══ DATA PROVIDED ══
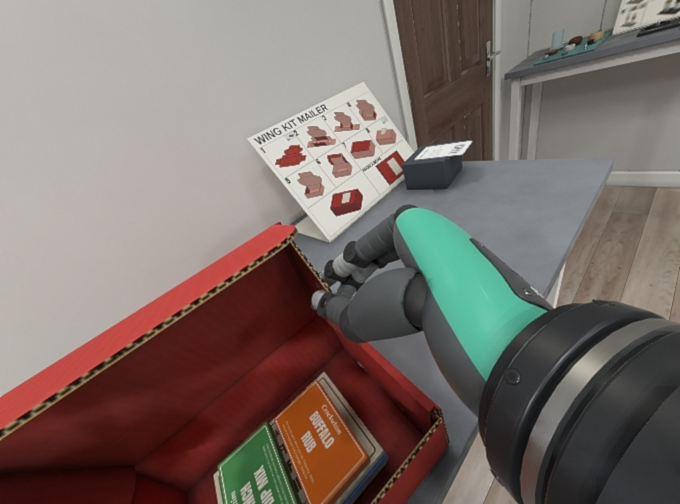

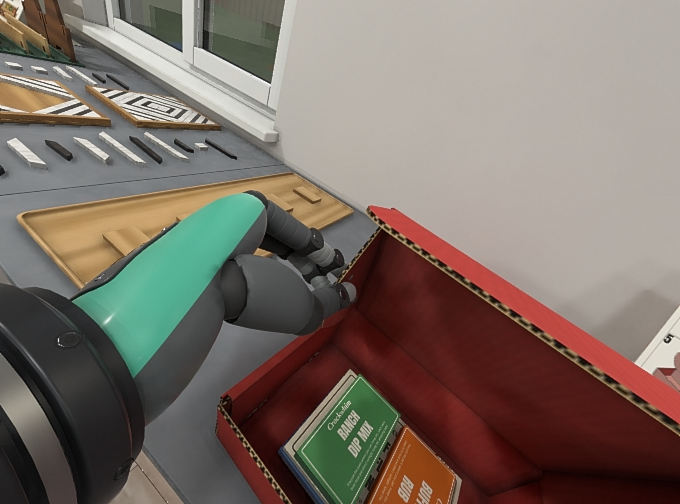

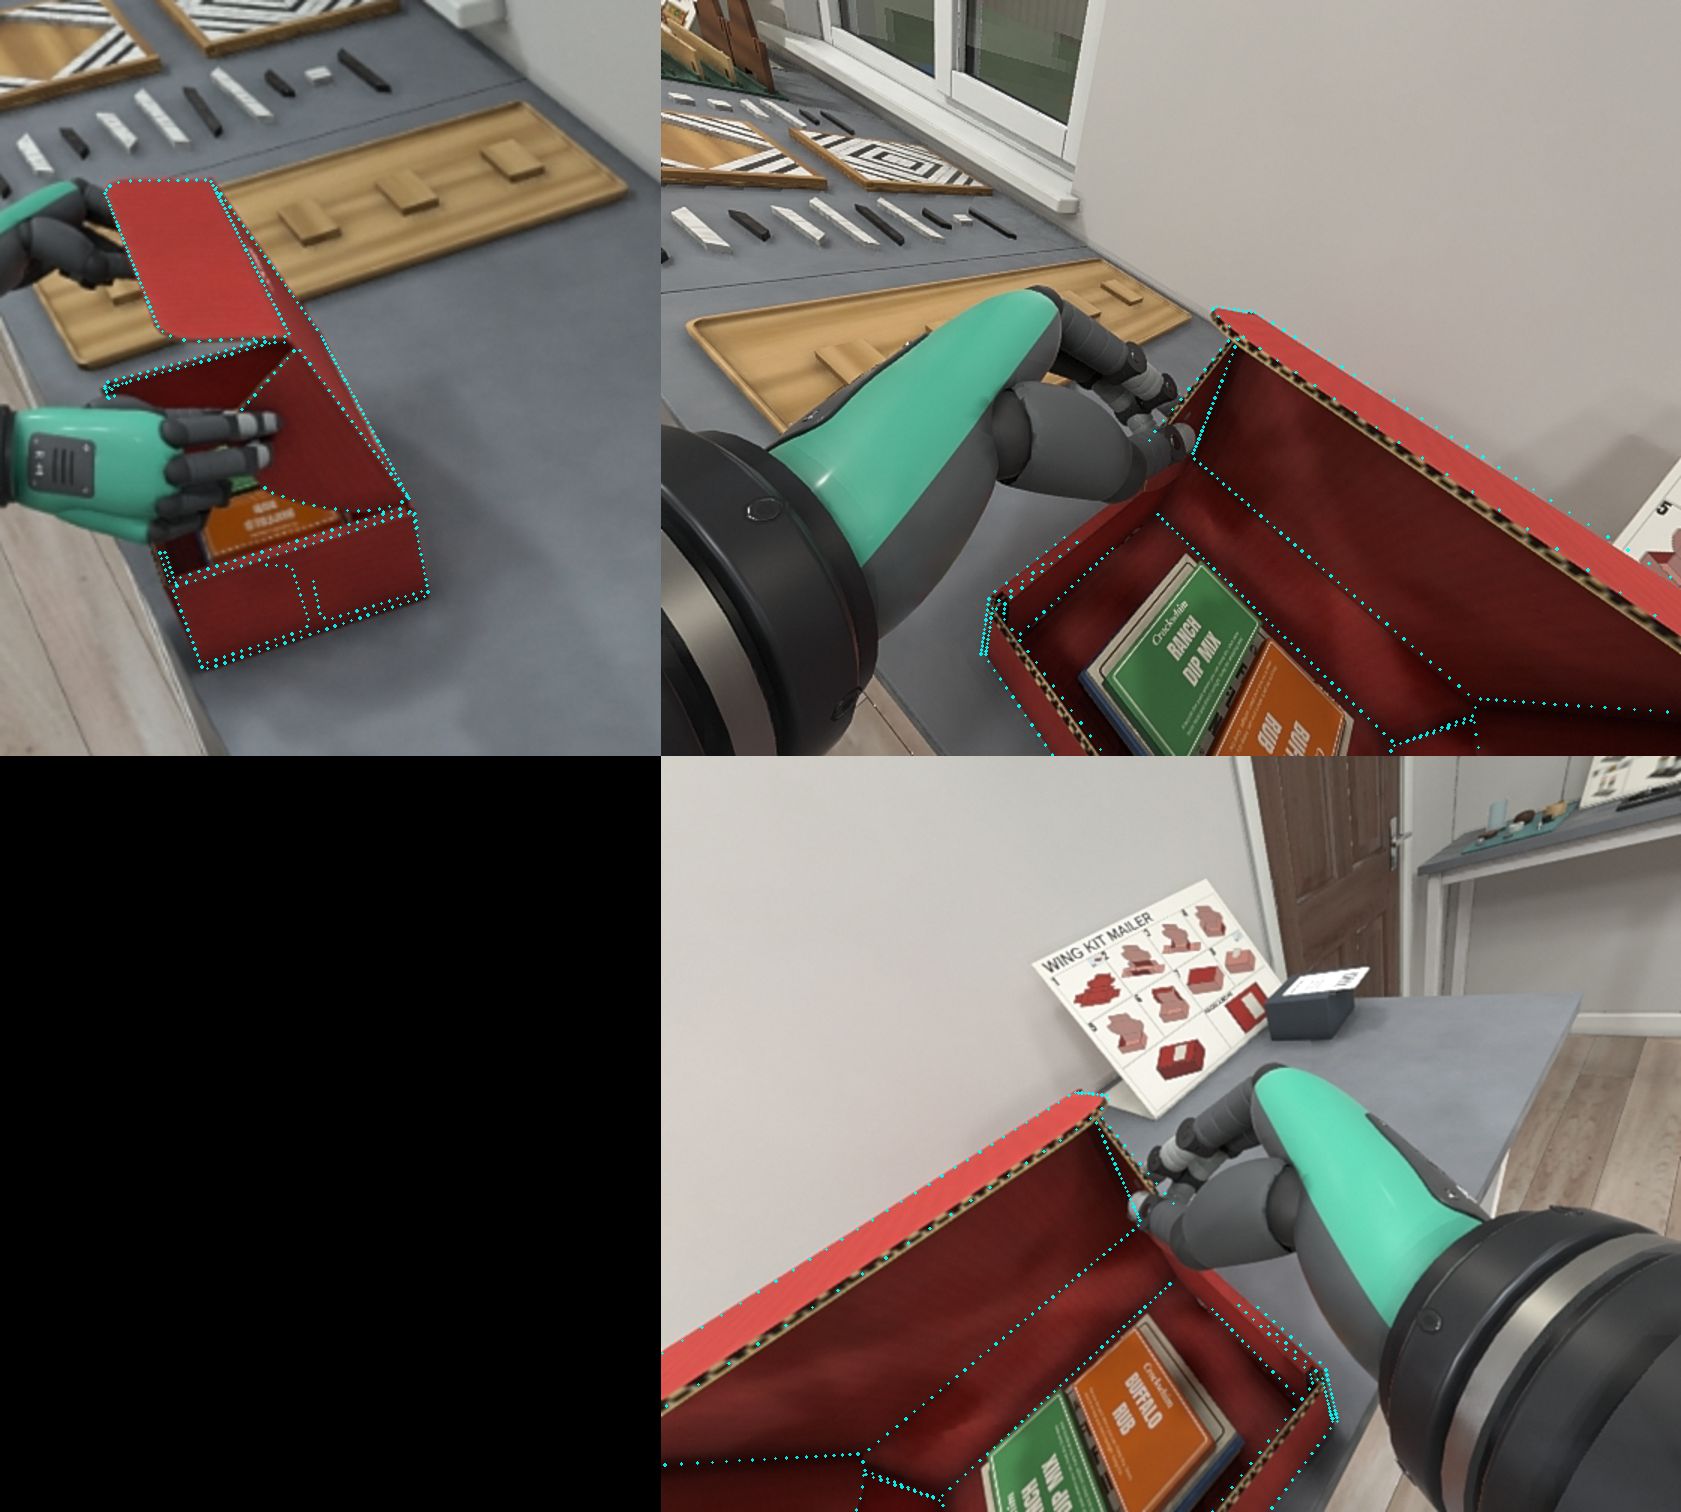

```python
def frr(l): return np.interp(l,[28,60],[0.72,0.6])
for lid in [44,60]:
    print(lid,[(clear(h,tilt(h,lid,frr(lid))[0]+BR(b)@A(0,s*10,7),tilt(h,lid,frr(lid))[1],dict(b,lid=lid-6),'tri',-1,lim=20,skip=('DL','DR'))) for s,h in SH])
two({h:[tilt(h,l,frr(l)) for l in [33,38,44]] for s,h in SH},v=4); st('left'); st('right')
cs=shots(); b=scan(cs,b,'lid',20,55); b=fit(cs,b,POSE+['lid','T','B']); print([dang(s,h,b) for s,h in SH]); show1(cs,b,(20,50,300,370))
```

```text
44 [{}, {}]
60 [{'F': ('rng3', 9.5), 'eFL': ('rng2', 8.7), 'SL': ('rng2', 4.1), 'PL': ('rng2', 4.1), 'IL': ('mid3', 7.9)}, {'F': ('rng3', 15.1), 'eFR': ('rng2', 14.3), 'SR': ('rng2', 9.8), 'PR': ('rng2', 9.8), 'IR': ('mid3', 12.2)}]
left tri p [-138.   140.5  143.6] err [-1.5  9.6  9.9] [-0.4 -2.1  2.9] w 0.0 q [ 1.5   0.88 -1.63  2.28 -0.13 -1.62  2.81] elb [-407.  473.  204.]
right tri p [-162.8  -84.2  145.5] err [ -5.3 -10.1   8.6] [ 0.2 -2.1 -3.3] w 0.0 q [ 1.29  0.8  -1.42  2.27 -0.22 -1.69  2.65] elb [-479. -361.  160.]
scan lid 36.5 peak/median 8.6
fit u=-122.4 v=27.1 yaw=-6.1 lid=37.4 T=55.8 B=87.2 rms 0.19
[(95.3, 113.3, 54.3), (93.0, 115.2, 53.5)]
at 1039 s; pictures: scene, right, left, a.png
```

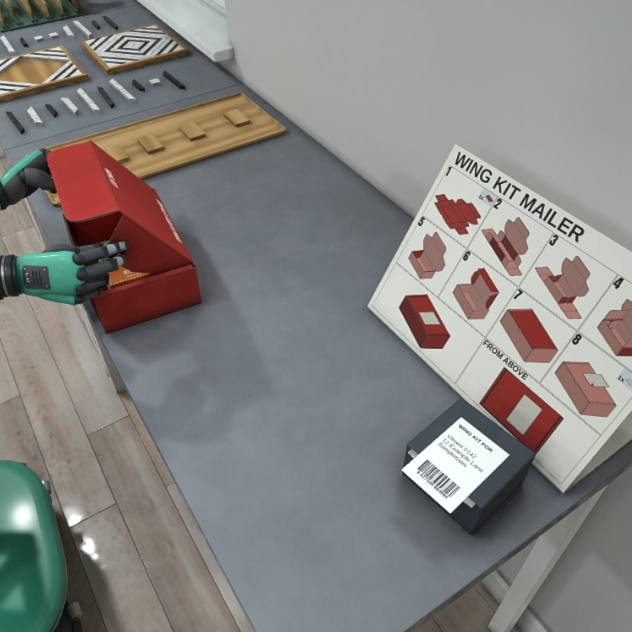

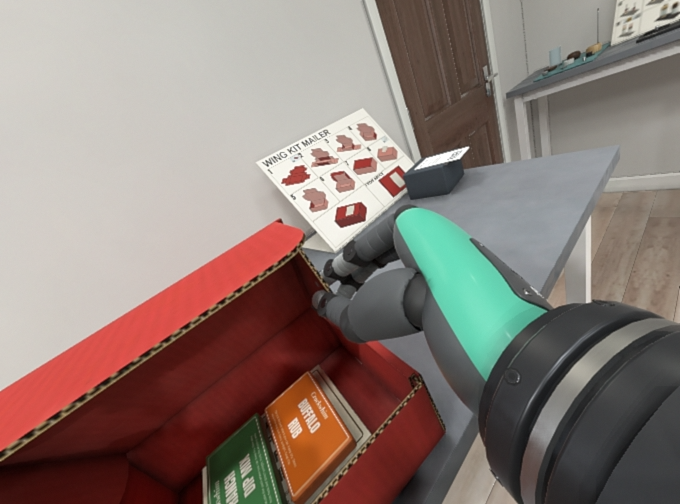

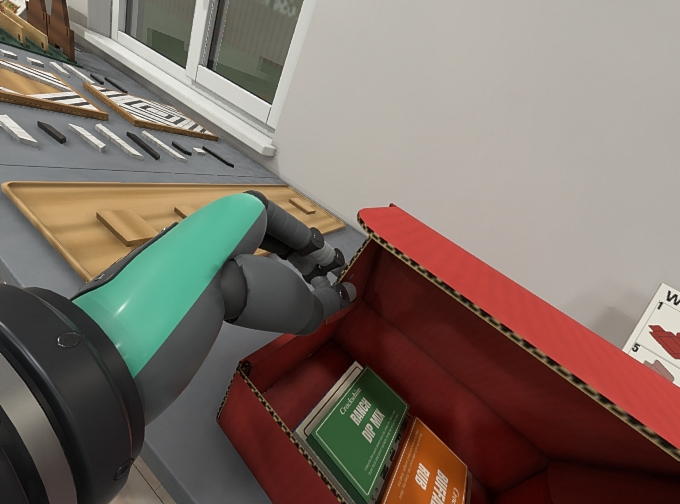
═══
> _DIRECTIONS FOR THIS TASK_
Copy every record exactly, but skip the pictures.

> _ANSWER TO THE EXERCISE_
```python
def frr(l): return np.interp(l,[28,60],[0.72,0.6])
for lid in [44,60]:
    print(lid,[(clear(h,tilt(h,lid,frr(lid))[0]+BR(b)@A(0,s*10,7),tilt(h,lid,frr(lid))[1],dict(b,lid=lid-6),'tri',-1,lim=20,skip=('DL','DR'))) for s,h in SH])
two({h:[tilt(h,l,frr(l)) for l in [33,38,44]] for s,h in SH},v=4); st('left'); st('right')
cs=shots(); b=scan(cs,b,'lid',20,55); b=fit(cs,b,POSE+['lid','T','B']); print([dang(s,h,b) for s,h in SH]); show1(cs,b,(20,50,300,370))
```

```text
44 [{}, {}]
60 [{'F': ('rng3', 9.5), 'eFL': ('rng2', 8.7), 'SL': ('rng2', 4.1), 'PL': ('rng2', 4.1), 'IL': ('mid3', 7.9)}, {'F': ('rng3', 15.1), 'eFR': ('rng2', 14.3), 'SR': ('rng2', 9.8), 'PR': ('rng2', 9.8), 'IR': ('mid3', 12.2)}]
left tri p [-138.   140.5  143.6] err [-1.5  9.6  9.9] [-0.4 -2.1  2.9] w 0.0 q [ 1.5   0.88 -1.63  2.28 -0.13 -1.62  2.81] elb [-407.  473.  204.]
right tri p [-162.8  -84.2  145.5] err [ -5.3 -10.1   8.6] [ 0.2 -2.1 -3.3] w 0.0 q [ 1.29  0.8  -1.42  2.27 -0.22 -1.69  2.65] elb [-479. -361.  160.]
scan lid 36.5 peak/median 8.6
fit u=-122.4 v=27.1 yaw=-6.1 lid=37.4 T=55.8 B=87.2 rms 0.19
[(95.3, 113.3, 54.3), (93.0, 115.2, 53.5)]
at 1039 s; pictures: scene, right, left, a.png
```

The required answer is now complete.